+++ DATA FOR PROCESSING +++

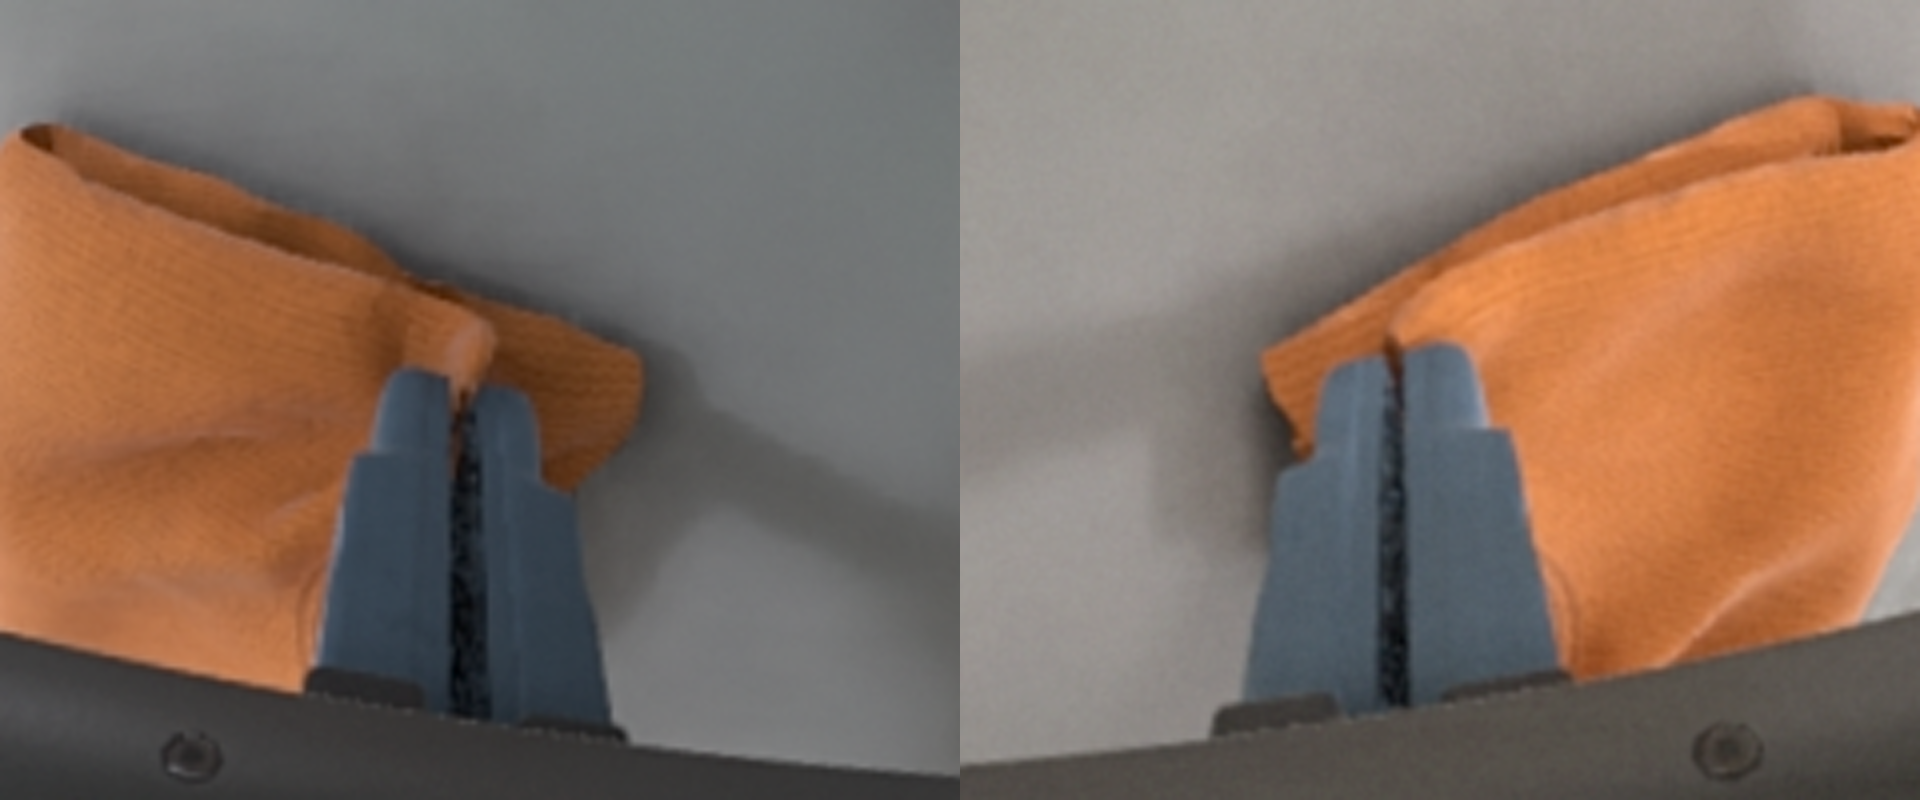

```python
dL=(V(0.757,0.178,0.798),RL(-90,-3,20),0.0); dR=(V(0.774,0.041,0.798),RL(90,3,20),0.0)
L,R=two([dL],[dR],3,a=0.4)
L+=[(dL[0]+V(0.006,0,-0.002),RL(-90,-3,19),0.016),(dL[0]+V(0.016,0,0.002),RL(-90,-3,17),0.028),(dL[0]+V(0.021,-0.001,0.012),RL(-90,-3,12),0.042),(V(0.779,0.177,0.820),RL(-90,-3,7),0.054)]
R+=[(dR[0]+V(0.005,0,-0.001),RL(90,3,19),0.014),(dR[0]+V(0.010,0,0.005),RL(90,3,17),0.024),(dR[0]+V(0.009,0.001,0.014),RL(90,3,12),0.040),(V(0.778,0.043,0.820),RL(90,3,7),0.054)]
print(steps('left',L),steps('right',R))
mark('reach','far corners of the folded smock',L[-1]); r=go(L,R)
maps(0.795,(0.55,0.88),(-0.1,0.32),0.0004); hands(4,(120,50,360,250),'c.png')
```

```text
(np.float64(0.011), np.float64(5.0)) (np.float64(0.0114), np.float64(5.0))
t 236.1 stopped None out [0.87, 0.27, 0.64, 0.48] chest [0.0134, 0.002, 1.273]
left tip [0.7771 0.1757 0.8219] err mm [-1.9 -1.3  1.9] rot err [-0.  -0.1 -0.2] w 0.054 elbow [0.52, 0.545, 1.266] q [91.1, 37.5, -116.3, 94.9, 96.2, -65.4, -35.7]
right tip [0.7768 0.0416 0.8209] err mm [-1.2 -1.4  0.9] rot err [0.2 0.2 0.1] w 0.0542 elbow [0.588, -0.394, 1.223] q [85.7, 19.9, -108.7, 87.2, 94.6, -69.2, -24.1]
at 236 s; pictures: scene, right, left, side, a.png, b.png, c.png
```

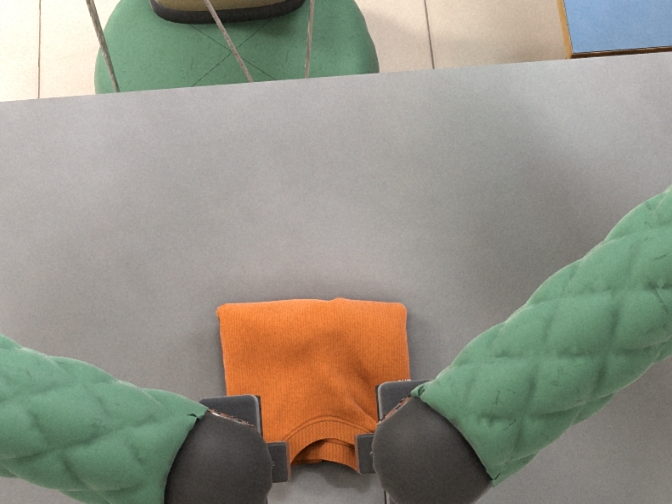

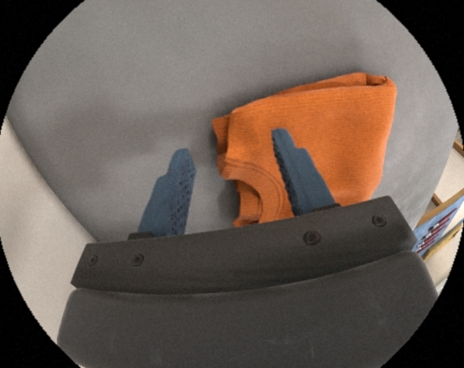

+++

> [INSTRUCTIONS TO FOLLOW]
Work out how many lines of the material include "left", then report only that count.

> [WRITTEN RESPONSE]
3